En el espacio de pocos años, el escenario ha cambiado
profundamente. Las desigualdades de ingresos, poder y calidad de vida, tanto
entre las diferentes regiones de la Tierra como dentro de cada una de ellas,
están reapareciendo y continúan profundizándose. Se puede demostrar que el
nuevo funcionamiento del sistema económico es incompatible con la conservación
de las ganancias sociales a largo plazo: las políticas de bienestar
universales, el pleno empleo estable, la democracia participativa en las
sociedades más avanzadas; el derecho a la independencia nacional y a alguna
protección frente a una intervención armada, en el caso de las regiones en
desarrollo y de las pequeñas naciones. Se vislumbran nuevos problemas: la
acelerada degradación del medio ambiente; la decadencia moral en la que el
individualismo y el consumismo, más que llenar el vacío de valores creado por
las crisis de instituciones milenarias, lo profundizan en una dicotomía entre
el despilfarro y el neoclericalismo; una crisis del sistema político, que está
perdiendo su poder por el declive de los Estados-nación y que se ve reemplazado
por instituciones separadas del sufragio popular, un sufragio popular a su vez
vaciado por las manipulaciones mediáticas del consenso y la transformación de
los partidos en maquinarias electorales dirigidas a reproducir una casta de
gobernantes.
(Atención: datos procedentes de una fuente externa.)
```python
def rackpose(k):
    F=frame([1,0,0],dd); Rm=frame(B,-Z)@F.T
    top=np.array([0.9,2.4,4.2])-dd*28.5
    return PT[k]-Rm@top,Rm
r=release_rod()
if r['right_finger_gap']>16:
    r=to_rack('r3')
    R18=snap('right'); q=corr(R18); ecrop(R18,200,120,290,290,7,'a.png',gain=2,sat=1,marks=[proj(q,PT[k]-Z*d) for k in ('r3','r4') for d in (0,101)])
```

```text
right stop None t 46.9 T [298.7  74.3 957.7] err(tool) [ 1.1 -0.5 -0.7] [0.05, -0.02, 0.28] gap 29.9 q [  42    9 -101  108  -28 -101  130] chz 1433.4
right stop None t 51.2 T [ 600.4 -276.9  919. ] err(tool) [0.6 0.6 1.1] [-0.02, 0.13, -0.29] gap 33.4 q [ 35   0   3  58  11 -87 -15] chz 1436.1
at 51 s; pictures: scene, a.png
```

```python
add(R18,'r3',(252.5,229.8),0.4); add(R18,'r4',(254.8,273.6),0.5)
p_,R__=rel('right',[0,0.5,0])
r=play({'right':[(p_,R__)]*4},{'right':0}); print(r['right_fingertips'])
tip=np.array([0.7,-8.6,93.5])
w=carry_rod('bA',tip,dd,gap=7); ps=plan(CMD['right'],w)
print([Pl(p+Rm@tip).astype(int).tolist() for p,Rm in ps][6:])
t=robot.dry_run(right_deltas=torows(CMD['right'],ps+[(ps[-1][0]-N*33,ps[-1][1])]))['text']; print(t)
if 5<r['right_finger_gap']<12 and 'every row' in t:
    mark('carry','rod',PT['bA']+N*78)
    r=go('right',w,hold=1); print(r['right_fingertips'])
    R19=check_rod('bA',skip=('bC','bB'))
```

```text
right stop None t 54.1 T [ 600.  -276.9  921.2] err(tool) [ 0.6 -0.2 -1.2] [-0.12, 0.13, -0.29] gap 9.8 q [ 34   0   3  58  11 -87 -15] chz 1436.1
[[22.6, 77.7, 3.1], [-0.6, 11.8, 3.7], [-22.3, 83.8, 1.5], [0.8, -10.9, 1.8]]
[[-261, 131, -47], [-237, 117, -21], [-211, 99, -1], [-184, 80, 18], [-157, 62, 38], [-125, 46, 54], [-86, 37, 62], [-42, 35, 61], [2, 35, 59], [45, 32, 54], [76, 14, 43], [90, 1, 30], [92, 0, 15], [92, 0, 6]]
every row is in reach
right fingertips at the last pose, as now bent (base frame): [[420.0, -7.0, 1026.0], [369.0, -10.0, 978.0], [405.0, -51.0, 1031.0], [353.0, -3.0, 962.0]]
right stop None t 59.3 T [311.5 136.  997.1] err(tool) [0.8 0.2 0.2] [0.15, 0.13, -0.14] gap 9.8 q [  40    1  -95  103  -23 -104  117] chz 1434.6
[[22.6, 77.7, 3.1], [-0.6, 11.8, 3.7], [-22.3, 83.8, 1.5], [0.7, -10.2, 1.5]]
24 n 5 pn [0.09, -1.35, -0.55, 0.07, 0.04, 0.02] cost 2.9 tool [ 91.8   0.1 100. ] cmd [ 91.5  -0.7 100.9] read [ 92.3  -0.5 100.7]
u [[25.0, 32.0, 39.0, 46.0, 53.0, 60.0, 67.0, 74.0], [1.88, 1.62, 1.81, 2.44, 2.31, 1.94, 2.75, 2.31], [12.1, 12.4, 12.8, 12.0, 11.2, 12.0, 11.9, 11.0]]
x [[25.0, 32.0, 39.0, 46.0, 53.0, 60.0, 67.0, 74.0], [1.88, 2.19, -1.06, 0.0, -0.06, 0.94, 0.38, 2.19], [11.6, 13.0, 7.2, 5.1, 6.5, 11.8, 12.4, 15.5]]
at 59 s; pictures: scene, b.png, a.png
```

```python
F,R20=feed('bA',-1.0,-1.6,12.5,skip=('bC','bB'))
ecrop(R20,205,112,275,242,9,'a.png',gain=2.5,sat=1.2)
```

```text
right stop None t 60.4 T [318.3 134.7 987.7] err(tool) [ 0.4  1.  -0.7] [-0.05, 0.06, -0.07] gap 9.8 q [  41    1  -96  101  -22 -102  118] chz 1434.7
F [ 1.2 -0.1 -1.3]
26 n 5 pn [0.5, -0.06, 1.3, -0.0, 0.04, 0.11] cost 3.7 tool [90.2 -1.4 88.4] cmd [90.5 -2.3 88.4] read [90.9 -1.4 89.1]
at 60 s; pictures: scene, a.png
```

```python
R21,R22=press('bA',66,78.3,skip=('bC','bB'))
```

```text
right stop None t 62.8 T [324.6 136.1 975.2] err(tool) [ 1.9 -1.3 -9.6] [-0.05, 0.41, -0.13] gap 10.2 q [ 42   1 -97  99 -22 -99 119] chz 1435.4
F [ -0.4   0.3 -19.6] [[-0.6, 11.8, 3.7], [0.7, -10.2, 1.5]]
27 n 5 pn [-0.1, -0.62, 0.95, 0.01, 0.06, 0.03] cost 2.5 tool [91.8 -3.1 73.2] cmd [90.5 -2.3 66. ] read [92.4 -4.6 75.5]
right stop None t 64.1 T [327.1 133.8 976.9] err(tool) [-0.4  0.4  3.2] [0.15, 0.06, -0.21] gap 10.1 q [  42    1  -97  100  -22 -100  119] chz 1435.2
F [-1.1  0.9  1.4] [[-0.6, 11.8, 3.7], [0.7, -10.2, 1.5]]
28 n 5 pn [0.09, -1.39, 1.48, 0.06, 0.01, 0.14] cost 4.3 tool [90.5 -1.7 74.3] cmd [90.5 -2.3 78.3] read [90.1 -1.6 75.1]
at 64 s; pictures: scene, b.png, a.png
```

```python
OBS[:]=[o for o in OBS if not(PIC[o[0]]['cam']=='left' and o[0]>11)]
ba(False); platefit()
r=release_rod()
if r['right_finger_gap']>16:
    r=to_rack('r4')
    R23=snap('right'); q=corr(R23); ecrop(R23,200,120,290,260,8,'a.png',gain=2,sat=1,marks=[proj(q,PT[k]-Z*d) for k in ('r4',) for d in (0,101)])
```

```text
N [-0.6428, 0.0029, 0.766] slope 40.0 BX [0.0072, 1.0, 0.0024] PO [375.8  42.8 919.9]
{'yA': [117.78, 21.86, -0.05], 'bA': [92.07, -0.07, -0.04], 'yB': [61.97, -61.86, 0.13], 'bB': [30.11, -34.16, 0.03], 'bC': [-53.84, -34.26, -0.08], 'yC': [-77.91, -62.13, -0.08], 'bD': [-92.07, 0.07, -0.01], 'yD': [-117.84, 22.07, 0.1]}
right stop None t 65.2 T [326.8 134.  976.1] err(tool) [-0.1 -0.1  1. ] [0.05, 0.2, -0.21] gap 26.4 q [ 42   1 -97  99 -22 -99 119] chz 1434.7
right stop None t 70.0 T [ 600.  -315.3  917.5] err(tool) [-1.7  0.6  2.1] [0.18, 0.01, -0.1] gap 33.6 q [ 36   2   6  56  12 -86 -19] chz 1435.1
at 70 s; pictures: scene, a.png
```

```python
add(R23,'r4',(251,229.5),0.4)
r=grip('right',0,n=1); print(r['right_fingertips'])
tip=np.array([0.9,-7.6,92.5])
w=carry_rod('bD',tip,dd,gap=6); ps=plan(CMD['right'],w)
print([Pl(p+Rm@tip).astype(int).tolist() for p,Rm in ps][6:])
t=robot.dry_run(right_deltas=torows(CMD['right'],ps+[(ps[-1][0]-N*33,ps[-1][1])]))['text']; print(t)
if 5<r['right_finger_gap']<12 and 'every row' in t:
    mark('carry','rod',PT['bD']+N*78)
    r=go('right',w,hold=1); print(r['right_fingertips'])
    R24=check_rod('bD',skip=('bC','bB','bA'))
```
Incluso en el ámbito de la producción, los índices de crecimiento
están actualmente en declive y los equilibrios económicos se muestran
inestables, un conjunto de condiciones que parecen ser algo más que
coyunturales. La financiarización de la economía mundial genera ingresos no
ganados mediante el trabajo, con la frenética persecución simultánea de
beneficios inmediatos, despojando al propio mercado del criterio para estimar,
medir y evaluar su propia eficiencia, o de juzgar qué es lo que debería
producir. Por último, y como consecuencia de todo esto, estamos asistiendo a un
declive de la hegemonía, a conflictos que se multiplican continuamente y a una
crisis del orden mundial. La respuesta natural ha sido el empleo de la fuerza,
incluso el recurso a la guerra, que a su vez ha exacerbado, en vez de resolver,
los problemas existentes.
Podemos conceder que este marco es demasiado pesimista y
unilateral; que estas tendencias preocupantes están hasta ahora en sus etapas
iniciales. También podemos admitir que otros factores, la innovación
tecnológica por ejemplo, o el incluso más sorprendente ascenso de grandes
países que hasta hace poco pertenecían al Tercer Mundo, pueden compensar esas
tendencias o controlarlas. Por último, podemos admitir la nueva amplitud de la
base social que se ha beneficiado de un temprano y bastante difundido ciclo de
acumulación, o que el resto espera alcanzar una prosperidad que previamente le
estaba negada; todas esas fuerzas apoyarían el consenso y rechazarían un cambio
radical de resultado incierto. Los comunistas a menudo han cometido la
equivocación de adelantar análisis catastróficos por los que han tenido que
pagar un precio.
Sin embargo, nada de esto altera el hecho de que se ha
producido un giro, antes de lo que nadie había temido o esperado. El futuro del
mundo parece ofrecer poca tranquilidad, no sólo a las minorías que sufren o se
rebelan, sino en un contexto más amplio, a numerosos colectivos de
intelectuales, incluso en algunos sectores de la clase dominante. No estamos en
las turbulentas aguas del siglo XX, pero tampoco respiramos las tranquilas
brisas de la belle époque (que, como sabemos, no terminaron bien). En el
espacio de pocos años, han aparecido sobre el escenario movimientos de lucha
social y de contestación en el reino de las ideas que han sorprendido por su
amplitud, duración, pluralidad de posiciones subjetivas y novedad de sus temas.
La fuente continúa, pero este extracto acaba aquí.